Durante os anos 2000, a proporção de menores com 15 anos e idade inferior que nunca beberam álcool caiu de 44 para 30 por cento entre os rapazes e de 50 para 31 por cento entre as raparigas; a quantidade de crianças e adolescentes que já se embebedaram aumentou de 30 para 40 por cento (rapazes) e de 26 para 41 por cento (raparigas) no mesmo período, indica o relatório.

As pessoas com mais instrução e de estatuto socioeconómico mais elevado têm uma maior probabilidade de consumir álcool. Homens com menos estudos e de classe mais baixa, bem como mulheres mais instruídas e de estatuto socioeconómico mais elevado têm maior probabilidade de ingerir álcool em quantidades perigosas.

Em geral, as minorias étnicas bebem menos álcool que a maioria da população, mas existem exceções significativas em alguns países, refere o documento.

Apesar de o impacto da ingestão de grandes quantidades de álcool na produtividade laboral ser consistentemente negativo, há provas de que a ingestão moderada de álcool poderá ter consequências positivas, especialmente nos salários. Algumas estimativas sugerem que as perdas de produtividade associadas ao consumo excessivo de álcool se situam em cerca de um por cento do Produto Interno Bruto (PIB) na maioria dos países membros.
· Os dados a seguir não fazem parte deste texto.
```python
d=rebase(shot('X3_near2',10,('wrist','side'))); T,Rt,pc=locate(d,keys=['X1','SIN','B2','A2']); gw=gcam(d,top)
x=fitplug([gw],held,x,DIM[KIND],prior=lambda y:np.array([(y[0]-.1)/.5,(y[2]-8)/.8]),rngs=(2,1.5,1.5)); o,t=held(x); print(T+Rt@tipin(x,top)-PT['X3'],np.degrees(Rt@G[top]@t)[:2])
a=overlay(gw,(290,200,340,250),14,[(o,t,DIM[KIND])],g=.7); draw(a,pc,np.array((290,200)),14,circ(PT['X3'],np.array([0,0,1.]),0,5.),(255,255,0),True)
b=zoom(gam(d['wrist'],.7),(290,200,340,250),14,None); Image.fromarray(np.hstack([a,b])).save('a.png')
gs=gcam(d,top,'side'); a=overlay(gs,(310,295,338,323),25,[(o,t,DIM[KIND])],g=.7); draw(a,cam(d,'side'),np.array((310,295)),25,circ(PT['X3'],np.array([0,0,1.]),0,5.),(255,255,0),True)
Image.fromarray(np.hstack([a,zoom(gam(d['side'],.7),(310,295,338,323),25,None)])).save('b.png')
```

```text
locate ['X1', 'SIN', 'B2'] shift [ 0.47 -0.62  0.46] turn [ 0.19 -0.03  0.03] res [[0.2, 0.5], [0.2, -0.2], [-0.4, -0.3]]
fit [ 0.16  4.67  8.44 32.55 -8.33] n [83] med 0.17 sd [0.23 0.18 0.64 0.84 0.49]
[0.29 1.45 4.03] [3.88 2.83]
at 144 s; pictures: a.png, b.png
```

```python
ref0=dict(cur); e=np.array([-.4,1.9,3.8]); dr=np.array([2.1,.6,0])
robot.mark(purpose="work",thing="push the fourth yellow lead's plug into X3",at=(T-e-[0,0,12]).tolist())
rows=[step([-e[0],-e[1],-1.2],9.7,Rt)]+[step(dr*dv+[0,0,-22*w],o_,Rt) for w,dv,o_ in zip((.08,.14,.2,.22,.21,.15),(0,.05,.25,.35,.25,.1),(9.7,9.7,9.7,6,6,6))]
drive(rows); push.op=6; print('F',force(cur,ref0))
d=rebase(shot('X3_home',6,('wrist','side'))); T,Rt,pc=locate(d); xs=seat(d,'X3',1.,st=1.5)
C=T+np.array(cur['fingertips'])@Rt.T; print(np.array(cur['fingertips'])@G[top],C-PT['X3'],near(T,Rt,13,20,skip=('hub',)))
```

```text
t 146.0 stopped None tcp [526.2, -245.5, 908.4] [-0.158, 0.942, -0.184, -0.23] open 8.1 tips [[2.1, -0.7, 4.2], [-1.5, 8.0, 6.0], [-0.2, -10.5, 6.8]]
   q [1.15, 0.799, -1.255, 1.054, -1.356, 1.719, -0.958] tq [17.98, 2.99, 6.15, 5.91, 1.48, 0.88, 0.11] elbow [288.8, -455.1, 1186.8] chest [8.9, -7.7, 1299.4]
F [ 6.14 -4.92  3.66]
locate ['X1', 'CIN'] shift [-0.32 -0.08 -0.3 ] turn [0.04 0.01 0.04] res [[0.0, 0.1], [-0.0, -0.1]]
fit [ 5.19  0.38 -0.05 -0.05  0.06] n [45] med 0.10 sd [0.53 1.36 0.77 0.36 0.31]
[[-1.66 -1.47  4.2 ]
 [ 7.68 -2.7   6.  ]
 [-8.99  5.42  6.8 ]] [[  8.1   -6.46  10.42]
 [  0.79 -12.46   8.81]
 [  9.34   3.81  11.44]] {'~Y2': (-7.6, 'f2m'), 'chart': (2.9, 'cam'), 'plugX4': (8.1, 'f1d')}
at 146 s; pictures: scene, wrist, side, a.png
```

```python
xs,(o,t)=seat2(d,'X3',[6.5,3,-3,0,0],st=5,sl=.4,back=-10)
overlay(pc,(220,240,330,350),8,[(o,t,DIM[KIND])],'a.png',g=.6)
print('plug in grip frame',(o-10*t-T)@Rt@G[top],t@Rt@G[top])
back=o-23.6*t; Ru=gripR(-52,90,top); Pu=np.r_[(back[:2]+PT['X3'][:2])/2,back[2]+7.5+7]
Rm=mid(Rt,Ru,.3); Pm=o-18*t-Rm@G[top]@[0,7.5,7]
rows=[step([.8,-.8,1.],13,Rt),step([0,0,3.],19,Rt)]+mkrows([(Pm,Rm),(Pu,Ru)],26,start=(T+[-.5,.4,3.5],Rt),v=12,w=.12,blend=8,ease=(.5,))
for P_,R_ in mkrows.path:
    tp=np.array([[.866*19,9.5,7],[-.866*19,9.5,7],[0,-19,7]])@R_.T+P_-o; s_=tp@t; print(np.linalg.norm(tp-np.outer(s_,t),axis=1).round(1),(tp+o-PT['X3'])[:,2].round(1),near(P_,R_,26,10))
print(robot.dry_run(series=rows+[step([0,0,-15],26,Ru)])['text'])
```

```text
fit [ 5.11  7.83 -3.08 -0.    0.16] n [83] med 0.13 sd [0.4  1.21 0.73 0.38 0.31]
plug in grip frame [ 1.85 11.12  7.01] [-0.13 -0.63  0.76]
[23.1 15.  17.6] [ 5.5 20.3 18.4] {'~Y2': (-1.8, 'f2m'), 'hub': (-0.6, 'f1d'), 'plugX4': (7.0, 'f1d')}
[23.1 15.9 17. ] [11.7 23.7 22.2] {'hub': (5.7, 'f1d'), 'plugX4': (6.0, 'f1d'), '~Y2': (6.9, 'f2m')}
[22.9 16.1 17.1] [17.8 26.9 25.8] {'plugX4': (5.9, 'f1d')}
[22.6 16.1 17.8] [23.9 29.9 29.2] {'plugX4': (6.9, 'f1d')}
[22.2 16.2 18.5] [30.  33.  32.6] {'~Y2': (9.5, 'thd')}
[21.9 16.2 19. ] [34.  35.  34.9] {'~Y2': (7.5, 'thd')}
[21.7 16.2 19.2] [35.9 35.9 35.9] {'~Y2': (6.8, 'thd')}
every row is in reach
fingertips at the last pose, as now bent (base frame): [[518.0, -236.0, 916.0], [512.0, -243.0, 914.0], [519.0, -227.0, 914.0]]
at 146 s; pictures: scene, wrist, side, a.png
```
O álcool tem impacto no desenvolvimento de uma série de doenças e lesões: o consumo alcoólico excessivo subiu de oitava para quinta causa mundial de morte e incapacidade entre 1990 e 2010.

Baseado num modelo de simulação, o estudo da OCDE mostra que diversas políticas sobre o consumo de álcool têm potencial para reduzir os níveis de ingestão perigosa, regular e episódica de álcool e de dependência em três países (Alemanha, República Checa e Canadá) em entre cinco e dez por cento.

Tal redução contribuiria muito para que esses países alcançassem o objetivo voluntariamente estabelecido de baixar o consumo excessivo de álcool em dez por cento até 2025, uma meta fixada em 2013 pela Assembleia Mundial de Saúde, no âmbito do Programa de Monitorização Global de Doenças Intransmissíveis incluído na Estratégia Global da Organização Mundial de Saúde (OMS) para reduzir o consumo excessivo de álcool.

De acordo com o grupo de especialistas que elaborou este relatório, combinar legislação relativa ao consumo de álcool numa estratégia de prevenção coerente dará resultados positivos, ajudando a alcançar “massa crítica” com maior impacto nas normas sociais que ditam os comportamentos de consumo alcoólico abusivo.

A OCDE tem atualmente 34 Estados membros: Alemanha, Austrália, Áustria, Bélgica, Canadá, Chile, Coreia do Sul, Dinamarca, Eslováquia, Eslovénia, Espanha, Estados Unidos, Estónia, Finlândia, França, Grécia, Holanda, Hungria, Irlanda, Islândia, Israel, Itália, Japão, Luxemburgo, México, Noruega, Nova Zelândia, Polónia, Portugal, Reino Unido, República Checa, Suécia, Suíça e Turquia.